Mme la présidente. La parole est à Mme Florence Blatrix Contat.
Mme Florence Blatrix Contat. Le spectre du blackout hante régulièrement les colonnes de nos médias et participe de peurs collectives récurrentes. Pour cette année, le risque semble contenu, même si l’accident demeure toujours possible.
Le rôle du politique, en ces moments d’inquiétude pour l’opinion, n’est pas d’attiser les peurs, mais de tenter d’éclairer nos concitoyens sur la réalité du risque et, surtout, d’œuvrer à une réponse collective.
L’orientation qui tend à réduire de façon significative la part des énergies fossiles dans notre production électrique doit être poursuivie et prolongée, en veillant particulièrement à réduire le CO2, principal responsable du réchauffement climatique.
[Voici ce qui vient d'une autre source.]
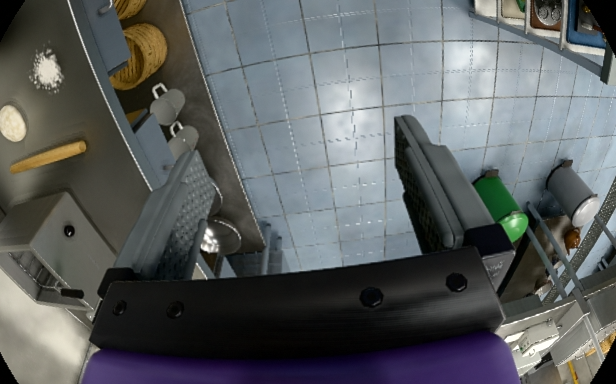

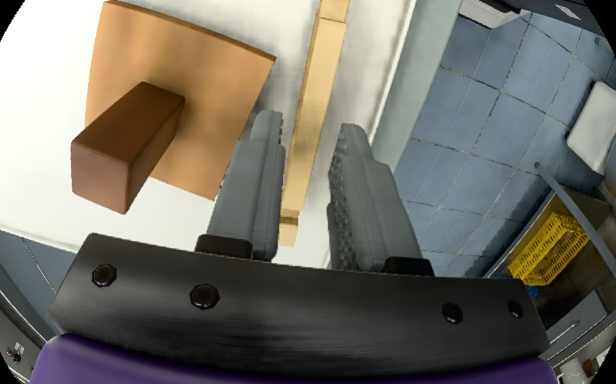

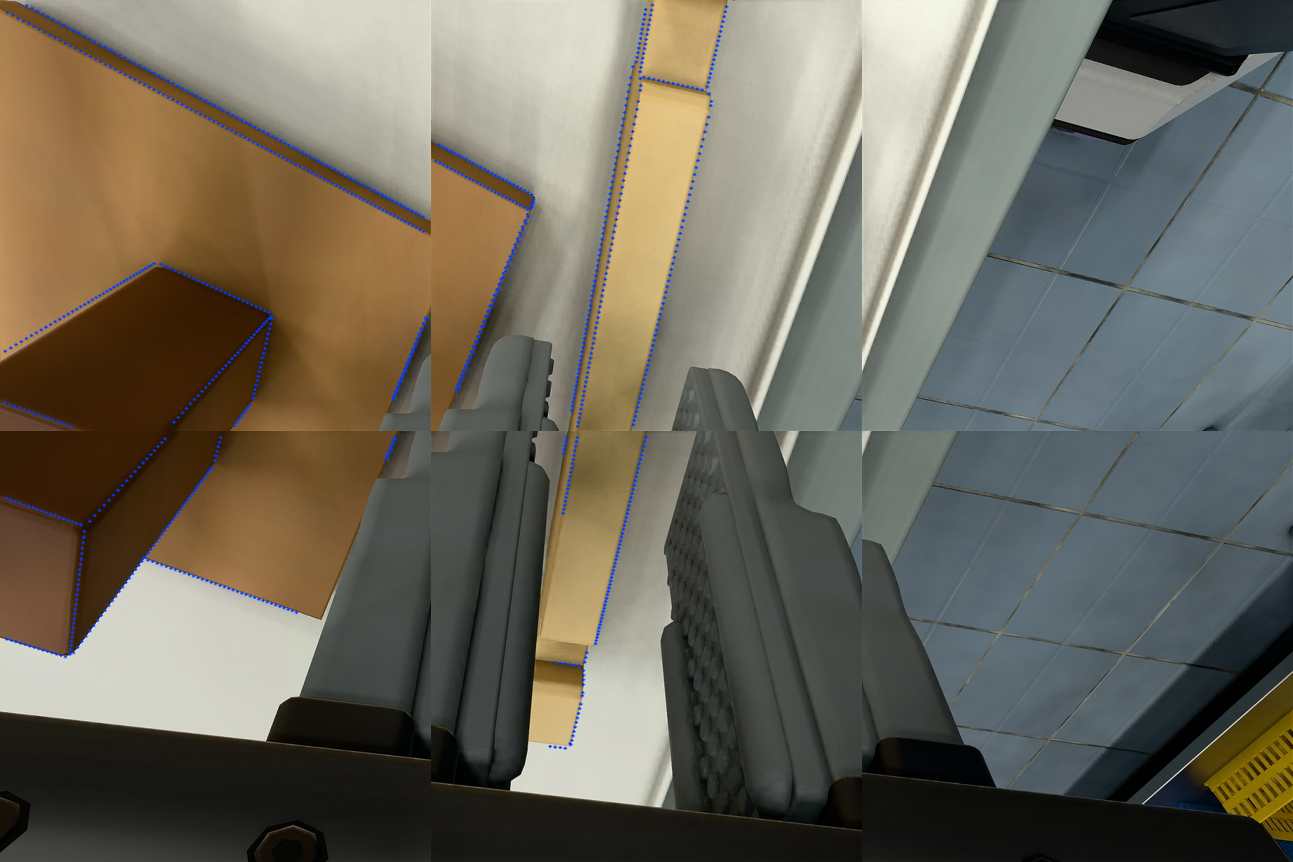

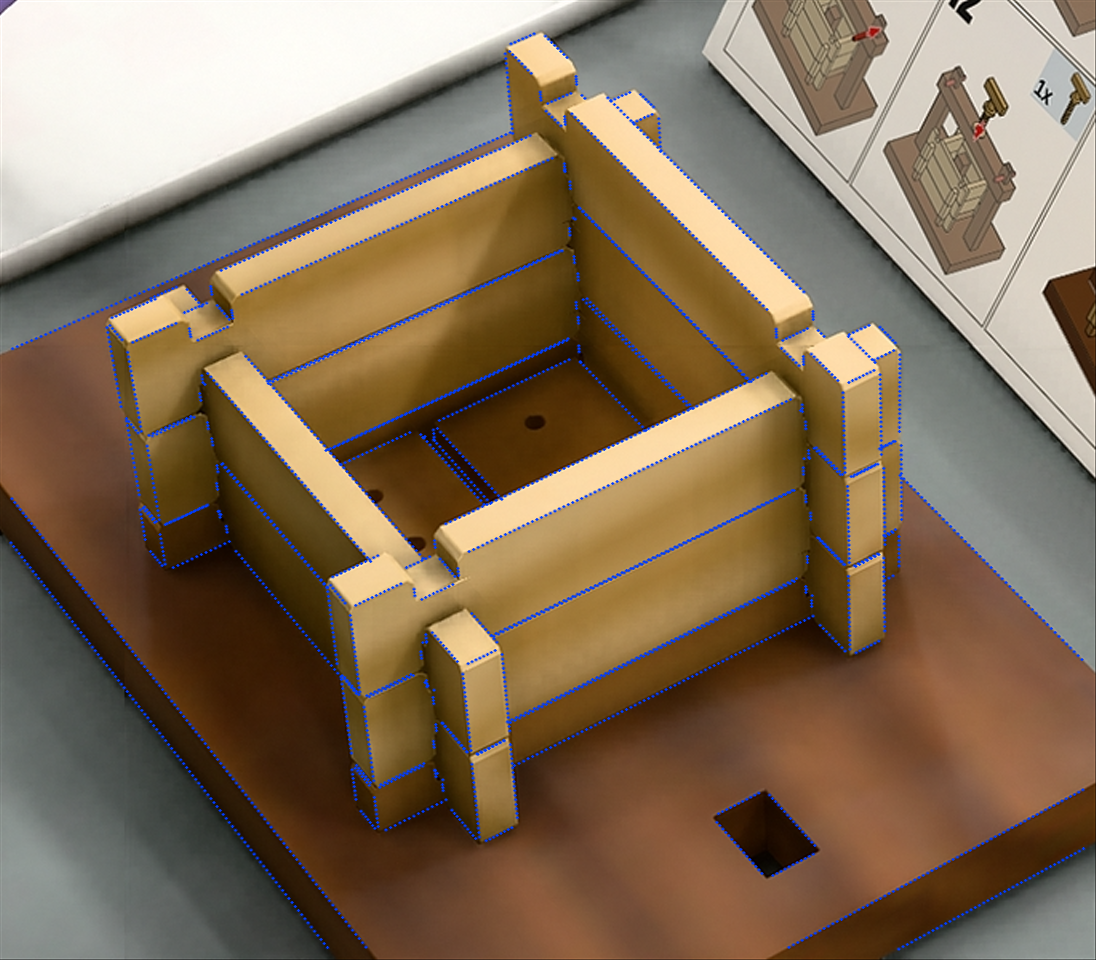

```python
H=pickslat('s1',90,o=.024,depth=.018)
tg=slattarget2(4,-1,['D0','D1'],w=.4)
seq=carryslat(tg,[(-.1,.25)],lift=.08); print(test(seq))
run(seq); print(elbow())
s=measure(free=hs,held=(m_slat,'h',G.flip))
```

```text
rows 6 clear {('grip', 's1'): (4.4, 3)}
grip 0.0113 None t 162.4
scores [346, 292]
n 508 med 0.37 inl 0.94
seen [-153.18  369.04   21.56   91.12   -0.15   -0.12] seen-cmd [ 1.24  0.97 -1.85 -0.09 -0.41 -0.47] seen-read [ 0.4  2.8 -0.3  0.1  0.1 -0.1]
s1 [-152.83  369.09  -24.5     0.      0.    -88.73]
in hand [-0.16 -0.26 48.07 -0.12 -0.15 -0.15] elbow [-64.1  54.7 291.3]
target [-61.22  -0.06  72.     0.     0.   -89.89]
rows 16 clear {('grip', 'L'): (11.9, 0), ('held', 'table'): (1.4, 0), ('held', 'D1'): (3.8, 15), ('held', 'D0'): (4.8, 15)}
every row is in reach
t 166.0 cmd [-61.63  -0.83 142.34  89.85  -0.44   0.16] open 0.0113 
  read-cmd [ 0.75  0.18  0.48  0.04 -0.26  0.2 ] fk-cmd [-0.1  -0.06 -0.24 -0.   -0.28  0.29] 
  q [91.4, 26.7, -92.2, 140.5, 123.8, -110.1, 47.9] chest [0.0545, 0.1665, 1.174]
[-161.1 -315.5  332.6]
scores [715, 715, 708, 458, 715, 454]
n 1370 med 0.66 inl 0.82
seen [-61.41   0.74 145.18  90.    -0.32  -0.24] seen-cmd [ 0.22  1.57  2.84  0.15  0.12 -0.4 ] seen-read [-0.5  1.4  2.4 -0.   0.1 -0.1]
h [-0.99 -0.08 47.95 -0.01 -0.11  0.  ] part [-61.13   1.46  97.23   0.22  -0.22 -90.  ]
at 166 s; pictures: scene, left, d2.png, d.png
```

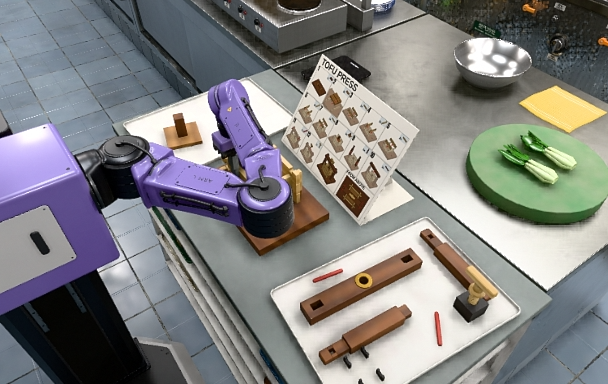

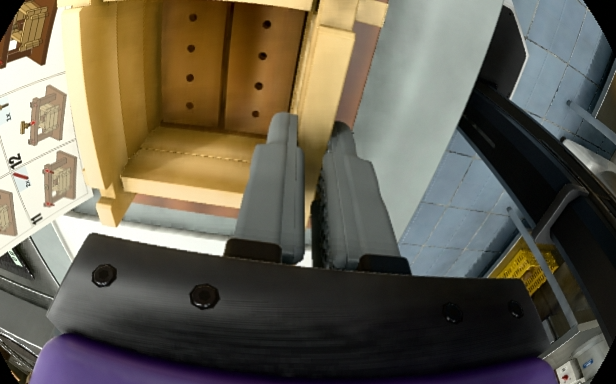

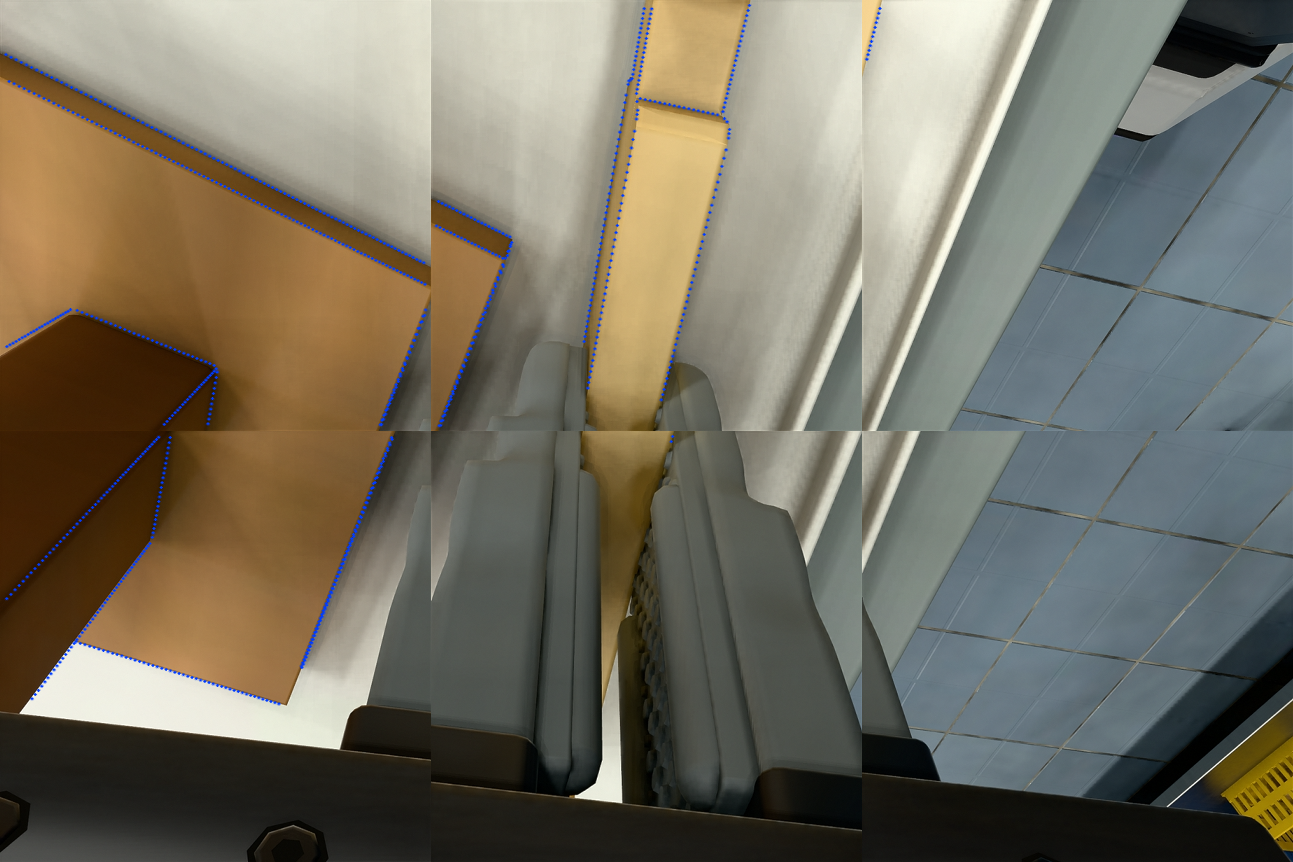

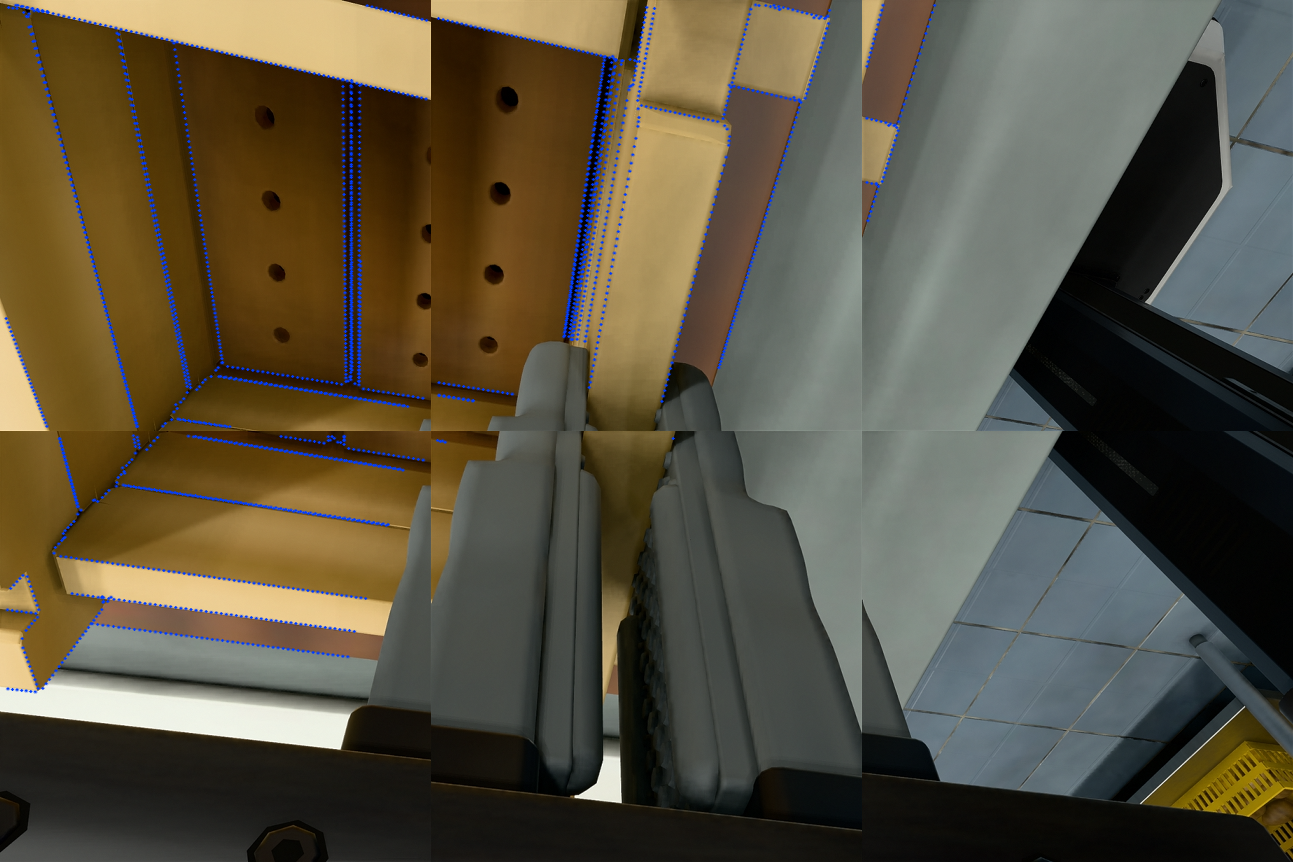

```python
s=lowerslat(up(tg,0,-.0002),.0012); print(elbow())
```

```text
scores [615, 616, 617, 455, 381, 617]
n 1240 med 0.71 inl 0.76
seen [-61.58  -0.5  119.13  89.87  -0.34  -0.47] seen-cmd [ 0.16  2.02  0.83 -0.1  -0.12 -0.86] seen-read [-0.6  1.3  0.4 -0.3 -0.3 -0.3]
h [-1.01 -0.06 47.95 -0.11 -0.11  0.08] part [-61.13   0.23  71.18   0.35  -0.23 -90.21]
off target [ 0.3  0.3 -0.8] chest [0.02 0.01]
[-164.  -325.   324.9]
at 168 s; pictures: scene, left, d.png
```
La réduction des énergies fossiles concerne également l’énergie nucléaire, laquelle présente toutefois l’avantage de ne pas émettre de CO2.
On nous dit que le grand carénage en cours des centrales nucléaires, nécessaire pour répondre à l’impératif de sécurité et de sûreté, a pris du retard avec la pandémie. Pouvez-vous, madame la secrétaire d’État, nous fournir des indications plus précises sur le calendrier projeté ?
Je souhaite également revenir sur la RE 2020, laquelle prévoit une sortie rapide des énergies fossiles excluant progressivement les chaudières à gaz et au fioul. Si l’on en croit une étude de RTE et de l’Ademe sur le sujet, cela pourrait conduire à un accroissement significatif de la part de chauffage électrique, générant une tension accrue sur le réseau en période de pointe. Le Gouvernement entend-il avancer dans les voies suggérées par l’Ademe à ce sujet ? Comment réduire sensiblement ce risque accru de tension du réseau avec la montée en charge du chauffage électrique, notamment des pompes à chaleur ?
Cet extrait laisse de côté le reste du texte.